— Pourquoi ?

— Parce que, » prononça Hardibert avec force, « je ne dirai jamais à un homme, fût-ce au plus obtus de mes manœuvres : « Tu as une chimère de bonheur… Renonces-y, ou je te jette à la misère, toi et ceux que tu aimes, ceux que ton travail nourrit. »

Chabrial, vivement, saisit le mot au vol :

— « Une chimère de bonheur… Tu le reconnais… Une chimère !

— Soit ! » convint l’usinier. « Mais, pour le pauvre diable, c’est la meilleure part de la vie. Quand il glisse son bulletin dans l’urne, il entrevoit un avenir de félicité. Il rentre… Il dit à sa femme : « Si notre candidat est élu, les choses iront mieux pour nous. On mangera plus souvent de la viande, tu auras des robes neuves, et, plus tard, nos enfants seront des messieurs. » Cela s’appelle l’espérance, Chabrial. C’est aussi sacré que le pain. »

Le mari de Jeanine eut un mouvement. Hardibert, s’arrêtant de marcher, lui mit une main sur le bras :

— « Lorsque toi, lorsque les démocrates qui pensent comme toi, vous avez accordé à cet homme le droit de vote, pourquoi n’avez-vous pas raisonné comme aujourd’hui sur son ignorance, son aveuglement, son besoin de tutelle ? Vous avez pensé qu’il se contenterait à perpétuité de votre État bourgeois, de votre Providence administrative. Le droit divin du rond-de-cuir… après celui de la couronne. Allons donc ! Un coussin percé n’a pas le prestige d’un diadème ! »

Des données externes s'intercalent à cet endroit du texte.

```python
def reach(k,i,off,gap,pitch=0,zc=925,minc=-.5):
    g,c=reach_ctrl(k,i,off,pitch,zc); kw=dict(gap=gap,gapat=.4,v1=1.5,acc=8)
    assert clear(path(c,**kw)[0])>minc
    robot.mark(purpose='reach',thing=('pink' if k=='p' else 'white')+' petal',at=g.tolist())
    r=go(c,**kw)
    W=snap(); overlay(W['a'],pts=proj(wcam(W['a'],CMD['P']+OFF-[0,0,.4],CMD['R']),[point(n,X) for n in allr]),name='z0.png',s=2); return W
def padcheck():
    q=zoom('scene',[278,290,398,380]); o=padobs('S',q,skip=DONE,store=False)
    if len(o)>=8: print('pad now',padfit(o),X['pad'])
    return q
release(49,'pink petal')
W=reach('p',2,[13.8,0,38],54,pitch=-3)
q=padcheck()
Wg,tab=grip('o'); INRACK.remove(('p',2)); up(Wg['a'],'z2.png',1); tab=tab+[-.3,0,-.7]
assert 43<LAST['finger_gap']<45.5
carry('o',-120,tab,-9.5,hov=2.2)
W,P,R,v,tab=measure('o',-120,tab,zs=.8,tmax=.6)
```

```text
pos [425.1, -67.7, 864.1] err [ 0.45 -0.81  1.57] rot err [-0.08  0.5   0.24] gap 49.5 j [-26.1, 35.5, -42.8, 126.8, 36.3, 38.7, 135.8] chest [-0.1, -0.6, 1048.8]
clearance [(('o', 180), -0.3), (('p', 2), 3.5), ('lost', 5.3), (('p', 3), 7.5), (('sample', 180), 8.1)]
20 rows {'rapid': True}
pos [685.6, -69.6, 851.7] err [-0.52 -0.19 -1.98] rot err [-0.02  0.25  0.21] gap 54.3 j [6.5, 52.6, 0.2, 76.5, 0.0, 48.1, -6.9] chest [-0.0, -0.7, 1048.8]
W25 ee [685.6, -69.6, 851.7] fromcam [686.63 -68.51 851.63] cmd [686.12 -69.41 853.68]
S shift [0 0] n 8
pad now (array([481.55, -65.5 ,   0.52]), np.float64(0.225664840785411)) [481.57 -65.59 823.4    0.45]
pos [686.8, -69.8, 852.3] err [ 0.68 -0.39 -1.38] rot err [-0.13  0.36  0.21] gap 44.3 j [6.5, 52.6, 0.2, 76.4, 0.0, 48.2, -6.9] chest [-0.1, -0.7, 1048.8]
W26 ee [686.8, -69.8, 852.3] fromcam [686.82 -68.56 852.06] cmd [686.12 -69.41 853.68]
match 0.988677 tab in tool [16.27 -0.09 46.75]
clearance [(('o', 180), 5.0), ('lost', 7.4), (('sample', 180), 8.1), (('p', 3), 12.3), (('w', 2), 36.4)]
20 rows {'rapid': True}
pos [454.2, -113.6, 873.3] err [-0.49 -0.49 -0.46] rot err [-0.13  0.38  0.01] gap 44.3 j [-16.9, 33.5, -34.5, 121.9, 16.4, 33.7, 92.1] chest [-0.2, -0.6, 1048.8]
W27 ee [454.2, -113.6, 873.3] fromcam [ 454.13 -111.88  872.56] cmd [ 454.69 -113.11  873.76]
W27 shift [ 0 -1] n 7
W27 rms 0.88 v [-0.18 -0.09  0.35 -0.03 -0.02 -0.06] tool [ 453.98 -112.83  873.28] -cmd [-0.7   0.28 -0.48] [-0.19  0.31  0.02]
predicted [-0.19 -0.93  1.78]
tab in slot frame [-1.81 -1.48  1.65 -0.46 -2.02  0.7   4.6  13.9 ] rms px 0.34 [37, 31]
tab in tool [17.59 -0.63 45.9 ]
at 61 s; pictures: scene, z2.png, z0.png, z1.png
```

Le rire sardonique de Raoul abasourdit son ancien camarade. Le jacobinisme borné de Chabrial ne comprenait rien à cette alliance d’une philosophie, incrédule aux panacées de la politique, dédaigneuse du puéril espoir des masses, avec un esprit de justice et une générosité qui respectaient ce même espoir.